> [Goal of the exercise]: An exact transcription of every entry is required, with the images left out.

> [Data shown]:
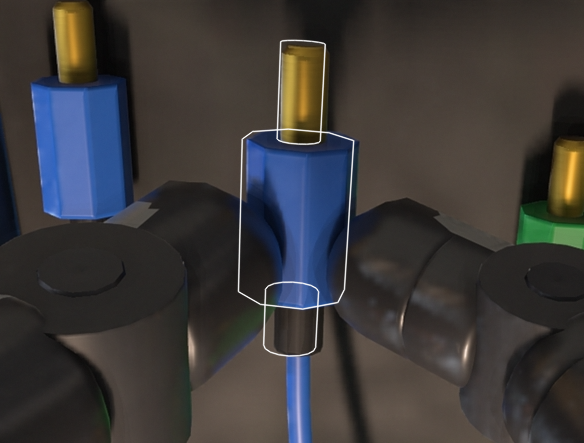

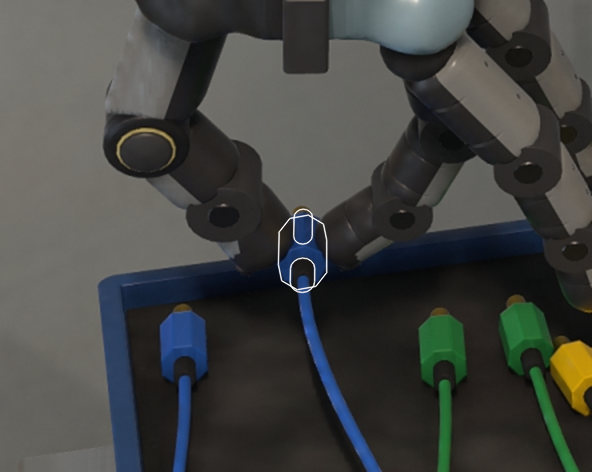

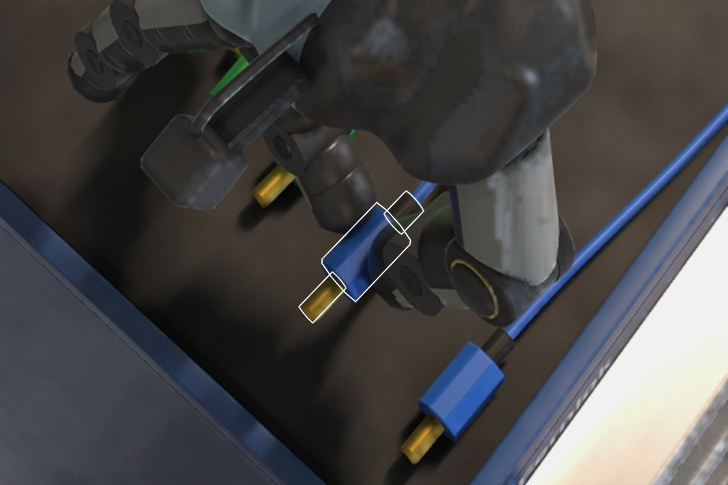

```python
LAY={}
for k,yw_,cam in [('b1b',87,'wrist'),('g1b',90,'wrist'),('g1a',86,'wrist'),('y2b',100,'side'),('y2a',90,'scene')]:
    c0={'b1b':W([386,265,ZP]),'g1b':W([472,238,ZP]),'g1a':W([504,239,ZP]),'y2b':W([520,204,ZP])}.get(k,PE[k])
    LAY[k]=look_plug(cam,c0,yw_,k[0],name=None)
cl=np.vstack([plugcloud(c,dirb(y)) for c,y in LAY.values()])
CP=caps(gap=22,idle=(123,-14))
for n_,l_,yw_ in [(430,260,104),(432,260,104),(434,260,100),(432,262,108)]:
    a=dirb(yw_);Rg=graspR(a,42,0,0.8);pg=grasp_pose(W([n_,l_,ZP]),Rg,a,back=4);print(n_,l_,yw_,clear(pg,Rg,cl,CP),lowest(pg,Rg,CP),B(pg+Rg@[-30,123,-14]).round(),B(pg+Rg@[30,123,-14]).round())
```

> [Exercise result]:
```python
LAY={}
for k,yw_,cam in [('b1b',87,'wrist'),('g1b',90,'wrist'),('g1a',86,'wrist'),('y2b',100,'side'),('y2a',90,'scene')]:
    c0={'b1b':W([386,265,ZP]),'g1b':W([472,238,ZP]),'g1a':W([504,239,ZP]),'y2b':W([520,204,ZP])}.get(k,PE[k])
    LAY[k]=look_plug(cam,c0,yw_,k[0],name=None)
cl=np.vstack([plugcloud(c,dirb(y)) for c,y in LAY.values()])
CP=caps(gap=22,idle=(123,-14))
for n_,l_,yw_ in [(430,260,104),(432,260,104),(434,260,100),(432,262,108)]:
    a=dirb(yw_);Rg=graspR(a,42,0,0.8);pg=grasp_pose(W([n_,l_,ZP]),Rg,a,back=4);print(n_,l_,yw_,clear(pg,Rg,cl,CP),lowest(pg,Rg,CP),B(pg+Rg@[-30,123,-14]).round(),B(pg+Rg@[30,123,-14]).round())
```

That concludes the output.